Rabbinic attitudes concerning the death penalty are also reflected in statements such as “a Sanhedrin that effects an execution once in seven years is branded a destructive tribunal.” Rabbi Elizer Ben Azariah said “once in seventy years.” Rabbis Tarfon and Akiba said, “If we were members of a Sanhedrin, nobody would ever be put to death.” In that same Gemarra, however, Rabbi Simeon Ben Gamaliel dissented: “If we never condemned anyone to death, we might be considered guilty of promoting violence and bloodshed…. [We] could also multiply shedders of blood in Israel” (all Makkot 7A).
Forty years before the fall of Jerusalem in 70 C.E., the rabbis abolished capital punishment altogether (Soncino Talmud, Sanhedrin page 161, footnote 10). Rather than applying the four methods of execution themselves, they ruled that punishment should be carried out by divine agencies (Sanhedrin 37B, Ketubot 30A, & 30B). In other words, a punishment so awesome as the taking of a person’s life should not be entrusted to fallible human beings, but only to God.

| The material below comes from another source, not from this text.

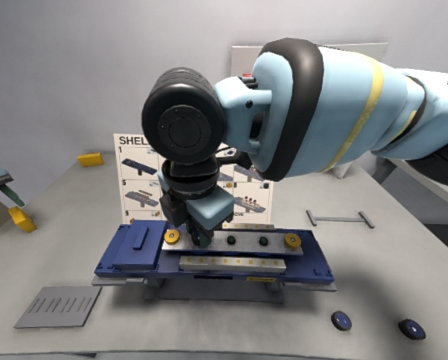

This ruling does not mean the rabbis dispensed with punishment altogether. On the contrary, they expressed no compunction about decreeing corporal punishment–harsh physical suffering. If the rabbis/judges were convinced of a defendant’s guilt in a capital case, but the high standard of evidence did not permit execution, he would be sentenced to prison on a ration of bread and water.

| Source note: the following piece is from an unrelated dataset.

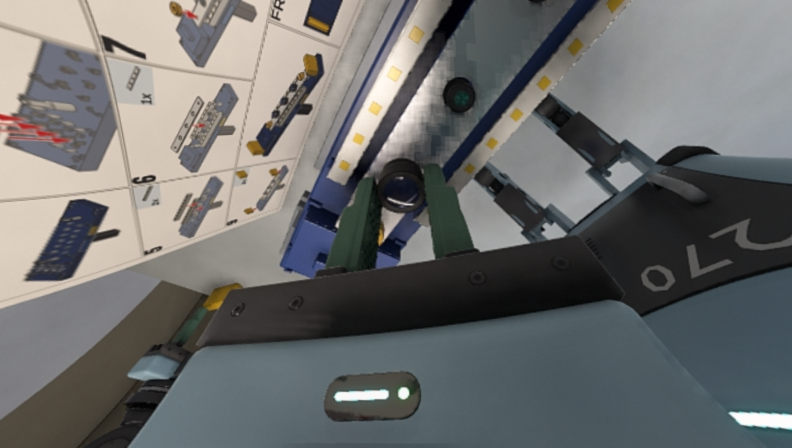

The thrust of Jewish tradition and the historical positions of the Reform Movement (see sidebar) impel us to oppose capital punishment in principle and in practice. A person wrongfully flogged for robbery can heal. A person improperly imprisoned for murder can be exonerated and set free. But someone put to death for a crime he/she did not commit can never be redeemed. If we are true to our faith and our tradition, we must respond to the imperative of its teachings and do everything we can to keep our society from committing the ultimate of injustices: the wrongful execution of an innocent person.
Rabbi Daniel Polish, HUC-JIR class of 1968, is director of the Joint Commission on Social Action of Reform Judaism and co-author with Rabbis Daniel Syme and Bernard Zlotowitz of Drugs, Sex and Integrity (UAHC Press).